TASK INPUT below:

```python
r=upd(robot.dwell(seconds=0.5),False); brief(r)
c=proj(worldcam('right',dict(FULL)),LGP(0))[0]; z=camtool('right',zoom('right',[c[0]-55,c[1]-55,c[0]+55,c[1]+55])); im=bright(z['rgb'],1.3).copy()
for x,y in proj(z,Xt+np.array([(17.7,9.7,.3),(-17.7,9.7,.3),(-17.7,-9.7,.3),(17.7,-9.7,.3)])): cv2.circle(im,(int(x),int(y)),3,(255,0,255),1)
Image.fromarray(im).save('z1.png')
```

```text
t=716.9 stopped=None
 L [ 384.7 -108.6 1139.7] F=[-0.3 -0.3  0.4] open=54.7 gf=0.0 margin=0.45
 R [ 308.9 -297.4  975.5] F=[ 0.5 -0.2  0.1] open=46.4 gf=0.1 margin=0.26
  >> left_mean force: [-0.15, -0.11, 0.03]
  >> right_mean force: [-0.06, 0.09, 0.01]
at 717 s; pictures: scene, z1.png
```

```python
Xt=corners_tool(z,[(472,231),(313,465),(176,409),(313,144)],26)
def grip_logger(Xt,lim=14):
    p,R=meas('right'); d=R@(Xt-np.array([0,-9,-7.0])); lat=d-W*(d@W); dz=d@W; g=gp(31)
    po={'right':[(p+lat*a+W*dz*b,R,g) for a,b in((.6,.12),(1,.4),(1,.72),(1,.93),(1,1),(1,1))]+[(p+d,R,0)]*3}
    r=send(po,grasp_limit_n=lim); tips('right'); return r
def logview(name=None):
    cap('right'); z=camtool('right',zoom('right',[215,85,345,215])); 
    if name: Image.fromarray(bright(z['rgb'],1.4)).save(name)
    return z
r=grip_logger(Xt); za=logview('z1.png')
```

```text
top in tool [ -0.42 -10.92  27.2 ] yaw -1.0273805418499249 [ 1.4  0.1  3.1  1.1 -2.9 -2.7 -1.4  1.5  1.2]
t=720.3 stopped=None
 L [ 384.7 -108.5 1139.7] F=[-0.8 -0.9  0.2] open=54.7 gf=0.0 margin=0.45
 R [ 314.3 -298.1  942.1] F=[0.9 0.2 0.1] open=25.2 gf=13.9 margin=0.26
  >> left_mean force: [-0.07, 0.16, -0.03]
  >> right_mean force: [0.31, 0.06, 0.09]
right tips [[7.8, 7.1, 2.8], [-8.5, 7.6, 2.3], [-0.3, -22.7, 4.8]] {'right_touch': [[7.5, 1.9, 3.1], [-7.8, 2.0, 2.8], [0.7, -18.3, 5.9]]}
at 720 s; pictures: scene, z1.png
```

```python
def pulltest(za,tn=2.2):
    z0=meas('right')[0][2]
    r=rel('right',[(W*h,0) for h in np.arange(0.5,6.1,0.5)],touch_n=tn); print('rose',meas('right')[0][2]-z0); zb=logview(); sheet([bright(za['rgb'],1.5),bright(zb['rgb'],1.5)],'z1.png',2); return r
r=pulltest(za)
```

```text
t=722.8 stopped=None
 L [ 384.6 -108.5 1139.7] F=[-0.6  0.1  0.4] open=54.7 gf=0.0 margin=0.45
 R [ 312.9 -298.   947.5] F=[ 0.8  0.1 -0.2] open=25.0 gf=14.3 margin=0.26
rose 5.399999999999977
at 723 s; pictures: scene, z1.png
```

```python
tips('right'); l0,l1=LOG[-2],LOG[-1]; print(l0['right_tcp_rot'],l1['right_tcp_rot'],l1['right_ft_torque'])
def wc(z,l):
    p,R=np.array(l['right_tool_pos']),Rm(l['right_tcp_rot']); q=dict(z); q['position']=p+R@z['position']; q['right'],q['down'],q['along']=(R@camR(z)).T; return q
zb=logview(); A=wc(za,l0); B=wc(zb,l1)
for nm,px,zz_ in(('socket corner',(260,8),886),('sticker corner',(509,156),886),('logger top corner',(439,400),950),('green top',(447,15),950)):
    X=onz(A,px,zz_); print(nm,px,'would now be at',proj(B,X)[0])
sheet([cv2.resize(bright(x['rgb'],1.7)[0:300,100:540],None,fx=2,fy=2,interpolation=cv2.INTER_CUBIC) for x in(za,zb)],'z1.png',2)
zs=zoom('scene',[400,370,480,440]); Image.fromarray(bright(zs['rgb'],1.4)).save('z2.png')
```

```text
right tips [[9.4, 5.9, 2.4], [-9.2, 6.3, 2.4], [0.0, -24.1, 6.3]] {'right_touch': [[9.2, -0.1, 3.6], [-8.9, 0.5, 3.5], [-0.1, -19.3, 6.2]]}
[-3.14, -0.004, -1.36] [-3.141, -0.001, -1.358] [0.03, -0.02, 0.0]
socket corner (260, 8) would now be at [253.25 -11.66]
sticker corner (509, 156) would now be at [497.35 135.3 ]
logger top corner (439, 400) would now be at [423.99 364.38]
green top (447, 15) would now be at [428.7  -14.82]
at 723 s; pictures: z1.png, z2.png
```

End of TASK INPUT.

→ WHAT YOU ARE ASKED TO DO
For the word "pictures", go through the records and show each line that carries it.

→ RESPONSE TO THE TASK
at 717 s; pictures: scene, z1.png
at 720 s; pictures: scene, z1.png
at 723 s; pictures: scene, z1.png
at 723 s; pictures: z1.png, z2.png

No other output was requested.